Emoji and ideographs

Ideographics scripts, such as hieroglyphics, use complex characters to represent ideas. Another well known ideographic script is Chinese, which uses thousands upon thousands of characters to represent all the different ideas and concepts in the Chinese languages.

Emoji aren’t an ideographic script. While they contain some information of their own, they are not systematic, which means they don’t form part of a language, and don’t provide information beyond what their form (their picture) shows. A word in Chinese or English, or any other language, can have multiple meanings that will be understood in a given context.

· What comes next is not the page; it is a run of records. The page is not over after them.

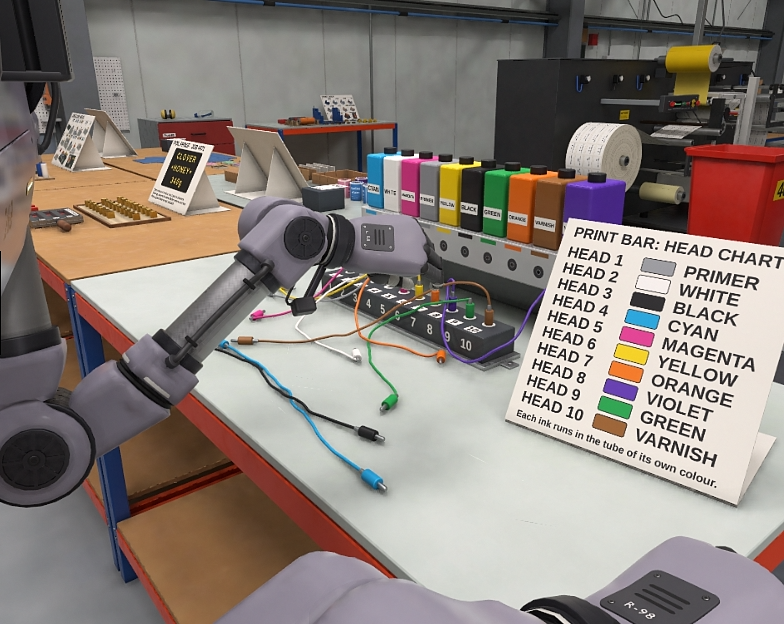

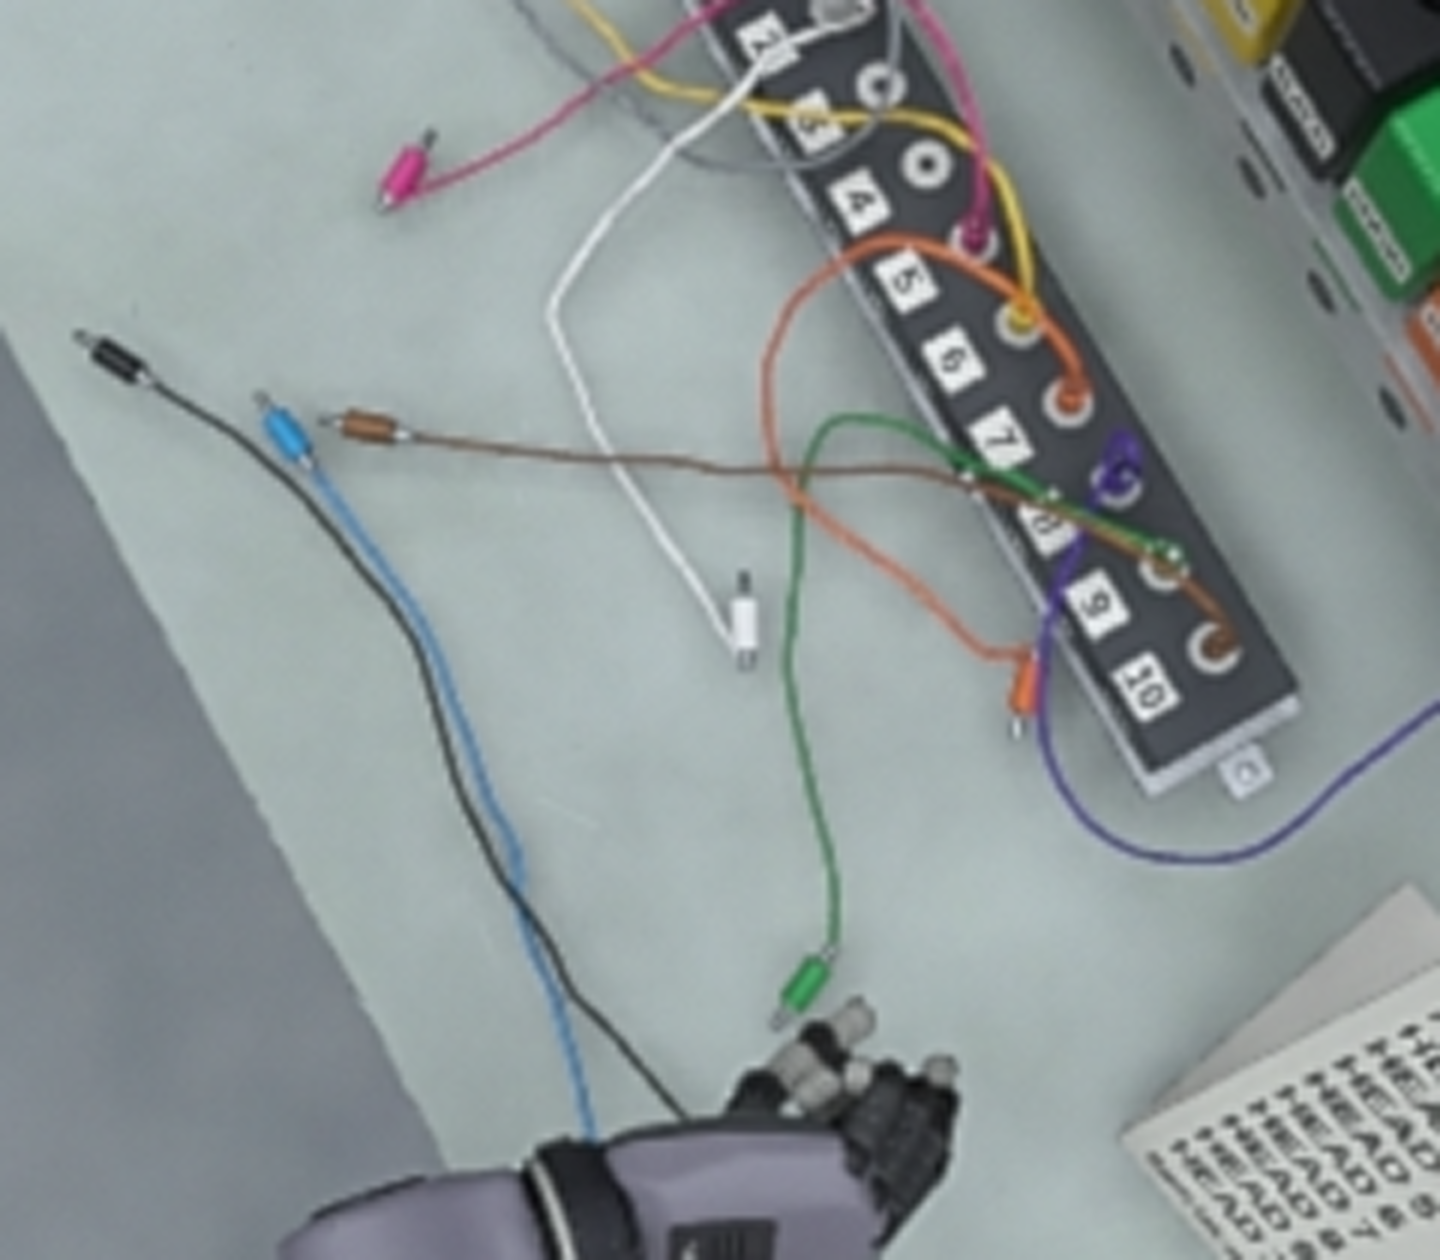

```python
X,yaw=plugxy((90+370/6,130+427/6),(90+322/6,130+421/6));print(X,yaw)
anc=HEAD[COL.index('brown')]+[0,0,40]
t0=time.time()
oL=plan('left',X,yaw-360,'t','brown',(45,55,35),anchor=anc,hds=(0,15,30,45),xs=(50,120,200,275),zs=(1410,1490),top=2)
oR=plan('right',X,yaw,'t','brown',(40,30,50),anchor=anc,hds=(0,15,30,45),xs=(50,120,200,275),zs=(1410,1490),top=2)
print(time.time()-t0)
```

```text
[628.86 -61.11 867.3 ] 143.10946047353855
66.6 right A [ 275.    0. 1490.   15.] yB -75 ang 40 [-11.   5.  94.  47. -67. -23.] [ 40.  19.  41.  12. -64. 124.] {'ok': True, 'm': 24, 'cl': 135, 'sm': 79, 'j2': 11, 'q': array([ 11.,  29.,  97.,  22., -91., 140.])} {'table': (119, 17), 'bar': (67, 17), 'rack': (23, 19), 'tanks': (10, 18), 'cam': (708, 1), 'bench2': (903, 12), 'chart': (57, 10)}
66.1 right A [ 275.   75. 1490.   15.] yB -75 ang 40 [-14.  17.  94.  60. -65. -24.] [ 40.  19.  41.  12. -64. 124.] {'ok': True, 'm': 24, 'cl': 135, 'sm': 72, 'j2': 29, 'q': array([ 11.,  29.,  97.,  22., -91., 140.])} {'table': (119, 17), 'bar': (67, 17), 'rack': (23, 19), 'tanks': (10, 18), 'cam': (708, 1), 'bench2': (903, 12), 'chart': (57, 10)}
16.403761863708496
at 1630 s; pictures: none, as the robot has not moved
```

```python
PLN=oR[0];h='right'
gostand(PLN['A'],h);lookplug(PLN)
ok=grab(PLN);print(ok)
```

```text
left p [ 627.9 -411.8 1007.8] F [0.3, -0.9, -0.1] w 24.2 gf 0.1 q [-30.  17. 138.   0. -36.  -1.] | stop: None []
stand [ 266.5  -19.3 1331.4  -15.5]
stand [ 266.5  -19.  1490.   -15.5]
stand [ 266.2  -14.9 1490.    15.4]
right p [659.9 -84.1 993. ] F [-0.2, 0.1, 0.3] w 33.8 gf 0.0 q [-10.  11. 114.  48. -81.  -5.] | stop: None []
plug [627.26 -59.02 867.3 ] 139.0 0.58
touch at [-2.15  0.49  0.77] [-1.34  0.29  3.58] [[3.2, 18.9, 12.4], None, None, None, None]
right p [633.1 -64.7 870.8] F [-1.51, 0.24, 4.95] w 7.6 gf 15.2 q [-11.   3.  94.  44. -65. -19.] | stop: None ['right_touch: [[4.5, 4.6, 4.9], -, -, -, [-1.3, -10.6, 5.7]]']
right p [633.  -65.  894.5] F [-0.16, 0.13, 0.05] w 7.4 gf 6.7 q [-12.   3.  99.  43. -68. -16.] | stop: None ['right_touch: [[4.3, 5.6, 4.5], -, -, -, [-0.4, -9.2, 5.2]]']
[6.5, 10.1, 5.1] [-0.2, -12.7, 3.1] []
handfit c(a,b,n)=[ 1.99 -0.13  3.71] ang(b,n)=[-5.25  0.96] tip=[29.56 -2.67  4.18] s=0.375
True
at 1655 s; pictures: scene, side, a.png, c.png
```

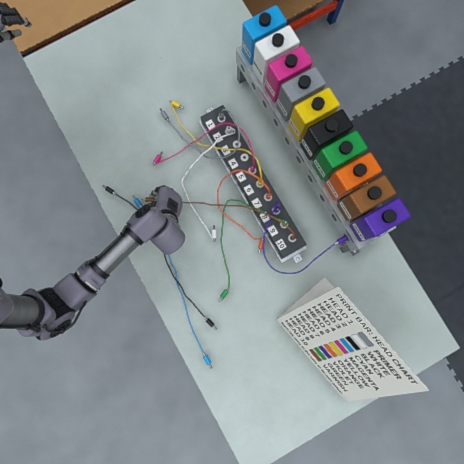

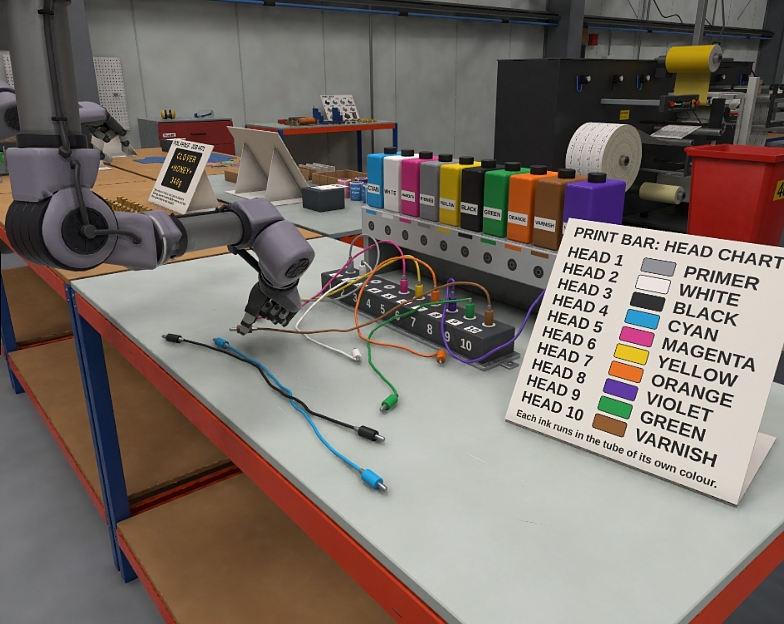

“book” can mean “a series of pages with words written on them in a specific language” or “reserve a seat for a play, movie, or transportation”. The problem with emoji is that there is no commonly accepted system for determining what an emoticon would mean in a given sentence.

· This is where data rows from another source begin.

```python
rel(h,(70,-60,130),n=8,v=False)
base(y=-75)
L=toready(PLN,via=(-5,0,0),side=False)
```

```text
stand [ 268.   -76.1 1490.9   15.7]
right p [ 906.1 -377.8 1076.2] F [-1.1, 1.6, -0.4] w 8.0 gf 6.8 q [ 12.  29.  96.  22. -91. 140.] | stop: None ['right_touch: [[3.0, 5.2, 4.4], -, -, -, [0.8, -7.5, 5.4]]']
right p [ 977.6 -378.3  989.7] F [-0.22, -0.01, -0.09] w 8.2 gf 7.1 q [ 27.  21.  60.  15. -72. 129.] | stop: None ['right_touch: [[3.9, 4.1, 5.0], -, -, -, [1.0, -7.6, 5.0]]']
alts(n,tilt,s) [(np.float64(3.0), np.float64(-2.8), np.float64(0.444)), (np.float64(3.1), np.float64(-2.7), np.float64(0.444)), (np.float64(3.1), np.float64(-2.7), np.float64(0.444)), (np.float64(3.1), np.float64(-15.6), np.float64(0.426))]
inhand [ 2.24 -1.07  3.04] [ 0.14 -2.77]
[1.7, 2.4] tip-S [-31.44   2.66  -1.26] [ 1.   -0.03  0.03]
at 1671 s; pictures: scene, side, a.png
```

You could write with emoji “eye heart (finger pointing to the right)” to mean “I love you”. But here you would be relying on someone to connect the pronunciation of “eye” with the word “I”. This would not work in other languages. Not all cultures would connect the heart to love. And the finger pointing would be ambiguous. However, in Chinese you can write “I love you” with ideographs.

Emoji have come a long way, but until we have a proper system for using them the way Ancient Egyptian or Chinese does, they will remain simply funny pictures to send to family and friends.